I was thinking more of the wall ? Isnt it being held by external forces??

 

[arildno]

Momentum is definitely NOT conserved, neither for the tennis ball system, or the tennis ball+brick wall system.

In both cases, non-negligible external forces acts upon the system:
1. In the tennis ball system, there is a huge external force acting upon it from the brick wall, effectively REVERSING, not conserving, the ball's momentum.

2. In the wall+ball system, the force from the ground keeps the wall at rest.
This force must balance the ball's huge collision force upon the wall, and is therefore not negligible to the magnitude of the internal forces in the collision.
Hence, momentum conservation does not apply here either.

ENERGY, however, might well be conserved; in that case, we have an elastic collision.

 

[pkc111]

You don't need to consider the external forces, only the unbalanced / net external forces. If any object experiences external forces, but they are balanced, for example an objects weight and the normal reaction force when the object is on a table, there is no net external force, so it is as if no external forces act.

~H

OK, so wouldn't a loosely held wall (exaggerated example - on ice) react differently to a tightly held wall ?

 

[arildno]

OK, so wouldn't a loosely held wall (exaggerated example - on ice) react differently to a tightly held wall ?

Then, you WOULD have momentum conservation.

 

[Hootenanny]

OK, so wouldn't a loosely held wall (exaggerated example - on ice) react differently to a tightly held wall ?

My explanation isn't phrased correctly, arildino's is phrased much better, I'm going to have to work on my explanations.

~H

 

[pkc111]

Momentum is definitely NOT conserved, neither for the tennis ball system, or the tennis ball+brick wall system.

In both cases, non-negligible external forces acts upon the system:
1. In the tennis ball system, there is a huge external force acting upon it from the brick wall, effectively REVERSING, not conserving, the ball's momentum.

2. In the wall+ball system, the force from the ground keeps the wall at rest.
This force must balance the ball's huge collision force upon the wall, and is therefore not negligible to the magnitude of the internal forces in the collision.
Hence, momentum conservation does not apply here either.

ENERGY, however, might well be conserved; in that case, we have an elastic collision.

Thanks arildno, that makes sense.

I guess if you think of a fixed wall as an extension of the Earth then momentum may be conserved in the tennis ball + wall/earth system but the resulting velocity of the wall/earth would only be undetectably small for conservation to occur ?

 

[arildno]

In the ball+EARTH system, momentum is, indeed, conserved (neglecting any external forces from stars and such).

 

[Hootenanny]

Thanks arildno, that makes sense.

I guess if you think of a fixed wall as an extension of the Earth then momentum may be conserved in the tennis ball + wall/earth system but the resulting velocity of the wall/earth would only be undetectably small for conservation to occur ?
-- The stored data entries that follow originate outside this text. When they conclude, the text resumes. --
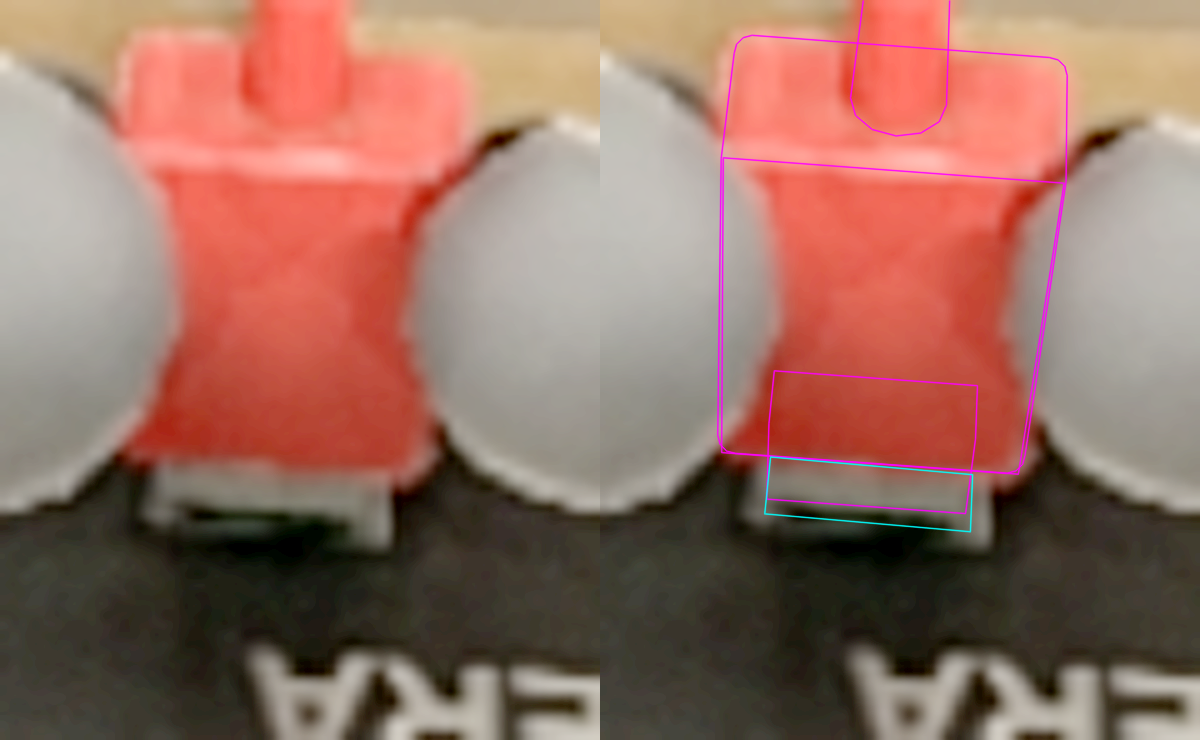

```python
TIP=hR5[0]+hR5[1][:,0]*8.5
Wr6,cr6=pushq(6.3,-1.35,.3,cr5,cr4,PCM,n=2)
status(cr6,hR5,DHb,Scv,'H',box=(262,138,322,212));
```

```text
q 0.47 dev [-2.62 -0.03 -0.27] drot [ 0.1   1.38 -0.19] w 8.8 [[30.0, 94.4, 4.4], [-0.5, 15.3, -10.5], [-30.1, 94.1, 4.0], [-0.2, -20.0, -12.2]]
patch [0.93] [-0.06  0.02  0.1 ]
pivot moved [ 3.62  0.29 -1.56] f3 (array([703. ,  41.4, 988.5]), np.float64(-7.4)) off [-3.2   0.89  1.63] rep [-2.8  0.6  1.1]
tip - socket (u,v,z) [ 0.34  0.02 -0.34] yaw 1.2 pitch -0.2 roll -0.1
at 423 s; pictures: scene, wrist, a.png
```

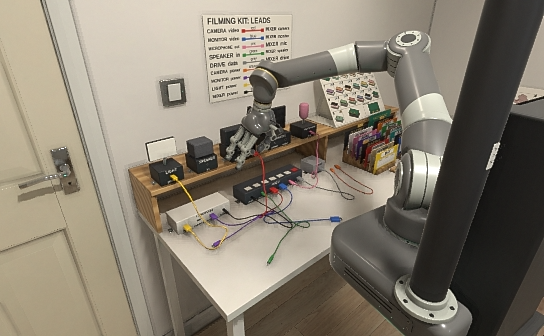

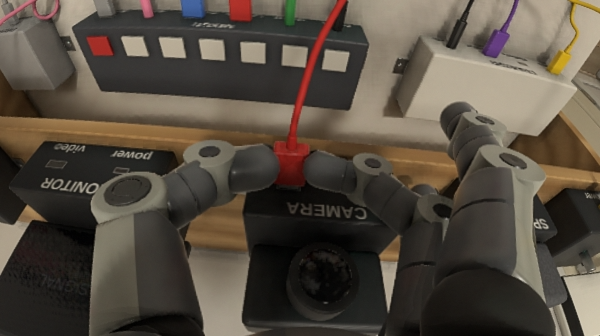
Yes, if you consider the Earth as part of the system, then you are correct, but as you stated only the tenis ball and the wall is part of the 'system', hence momentum for that system is not conserved.

~H

Edit: arildno has got there before me

 

[pkc111]

Thanks again guys, nite nite.

 

[arildno]

As a note, in the elastic collision between an object A (approaching B with velocity V) and B (at rest initially) where external forces are negligible, the final velocities are:
For Object A: (m-M)/(M+m)V, For B: 2mV/(M+m)
where m is the mass of A and M the mass of B.

Thus, if M>>m, Object A will effectively reverse its velocity, whereas B remains practically at rest.